— Оставь его в покое! Потрошитель Азар не станет претендовать ни на место вождя, ни на эту женщину! — возвестил Гленнер неожиданно звучно. — Ведь ты же не станешь?
Котяра истошно замотал головой.
— Азар присягнул эльфам, и я, если понадобится, стану сражаться за него. Ты понял?
Снизу донеслось несколько слов на темном наречии.
— Ты отпусти его, — выговорила появившаяся на плацу Маруся. — Отпусти, мне он целиком пригодится. А что за Димку заступился — спасибо. Спасибо, хоть и не пойму я, кто ты таков и чего тебе надо.
Из-под низко опущенного капюшона блеснула улыбка, и Гленнер, осадив лошадь, покинул театр действий.
Тайтингиль легко переступил по ступеням хлипкой деревянной лестницы и подтянулся на руках. Морумский сеновал был не такой, как он привык. Здешняя земля рождала грубые, жесткие травы. Они пахли гарью и копотью.
— Союзник.
Мастер Войны, сидящий в нефизиологичной, птичьей позе на какой-то жердочке, выпустил из ноздрей плотные струйки дыма. Тайтингиль глянул строже — пепел падал в какой-то черепок от разбитого горшка.
— Союзник. — Тайтингиль кивнул и уселся, скрестив ноги, напротив. — Желаешь говорить?
— Да. Я чувствую теперь, — проговорил звездный воитель, снова затягиваясь. — Я чувствую. Все стало странным, союзник. Столько информации. Вкус, запах. Цвет. Будто я слышу голос каждого в этом войске. Слишком много. Так и должно быть?

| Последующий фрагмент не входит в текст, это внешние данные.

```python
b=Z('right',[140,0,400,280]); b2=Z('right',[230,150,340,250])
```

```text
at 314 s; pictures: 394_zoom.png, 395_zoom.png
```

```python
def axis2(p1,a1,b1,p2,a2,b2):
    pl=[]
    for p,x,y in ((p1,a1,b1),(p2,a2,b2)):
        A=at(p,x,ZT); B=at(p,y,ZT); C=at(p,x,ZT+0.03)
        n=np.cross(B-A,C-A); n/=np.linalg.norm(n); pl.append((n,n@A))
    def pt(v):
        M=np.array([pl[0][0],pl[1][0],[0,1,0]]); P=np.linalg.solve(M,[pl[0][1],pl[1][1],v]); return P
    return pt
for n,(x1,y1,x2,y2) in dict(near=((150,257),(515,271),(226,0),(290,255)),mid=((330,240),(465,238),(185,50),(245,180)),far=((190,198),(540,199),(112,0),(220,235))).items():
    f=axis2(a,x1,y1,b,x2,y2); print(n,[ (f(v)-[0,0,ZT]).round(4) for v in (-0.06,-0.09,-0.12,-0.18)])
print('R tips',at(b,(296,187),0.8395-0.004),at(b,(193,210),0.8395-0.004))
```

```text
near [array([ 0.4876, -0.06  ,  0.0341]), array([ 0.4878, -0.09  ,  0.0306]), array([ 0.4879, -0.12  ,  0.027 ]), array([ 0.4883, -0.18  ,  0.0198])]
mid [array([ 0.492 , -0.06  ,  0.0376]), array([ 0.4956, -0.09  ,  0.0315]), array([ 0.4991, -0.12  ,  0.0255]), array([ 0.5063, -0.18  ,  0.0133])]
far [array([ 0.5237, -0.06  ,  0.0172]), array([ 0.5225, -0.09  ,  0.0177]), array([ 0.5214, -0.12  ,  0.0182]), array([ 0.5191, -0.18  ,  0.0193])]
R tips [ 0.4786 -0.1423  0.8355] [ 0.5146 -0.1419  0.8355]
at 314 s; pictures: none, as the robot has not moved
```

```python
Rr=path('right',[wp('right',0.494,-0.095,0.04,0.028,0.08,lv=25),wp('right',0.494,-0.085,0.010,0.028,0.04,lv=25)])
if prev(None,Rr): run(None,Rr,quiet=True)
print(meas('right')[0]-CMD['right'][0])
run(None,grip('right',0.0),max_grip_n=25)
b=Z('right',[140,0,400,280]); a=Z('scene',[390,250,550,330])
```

— Должно. Но и мне нынче многое странно, Мастер Войны. У меня теперь есть сын… и я не могу всецело посвящать себя бою, так как все время слышу биение его сердца, словно связанного с моим.
Повелитель Морума не ответил.
— Я жил тысячи лет, союзник, — медленно говорил Тайтингиль, тщательно подбирая слова. — Тысячи лет… Моя эльфийская женщина погибла, едва я узнал ее. И вот… у меня сын. Это похоже на то, как ты чувствуешь теперь — все иное, союзник. Сын…
— Тебе не придется убивать его, — хрипло сказал инопланетянин. Его белые глаза слегка светились во тьме, подсвеченное огоньком самокрутки тонкое лицо казалось зловещим. — Их. А мне надо убить всех. Каждого.
Он спрыгнул со своего шестка и пошел по зыбучему сену, еле слышно шелестя подолом о злые травы Морума.
— У йертайан мужчины занимаются с детьми, — сказал он, не глядя на эльфа. — Так принято; матери воюют. Завтра я пойду убивать своих детей, союзник. Пусть тебе никогда не придется даже думать о таком.
— Ты же, Димка, не обессудь, — выговаривала Маруся. — Я тут вон чего вижу. Место хорошее, хоть и бесхозным долго было. Воду подведем. Отсюда и подведем, эльфы вон сейчас себе источник открыли, и он течет себе, течет. Подраскопаем, если что: жить можно. И еще попрошу их воды поискать, уже снаружи. Тогда и земля в дело годиться будет. — Маруся потерла в широкой ладошке прах унылого морумского грунта. — Ты не смотри, что верхушка испепеленная, она родить станет, точно скажу. Плугами перевернуть, быкоглавов приспособлю. Народец отмыть, научить уму-разуму. Я смогу, точно тебе говорю! Это мне в Чопе… в Малиновой Варраке было не развернуться. Да и Мурбук… положительный вполне… щедрый. А за разбой получит. За то, что полез на тебя.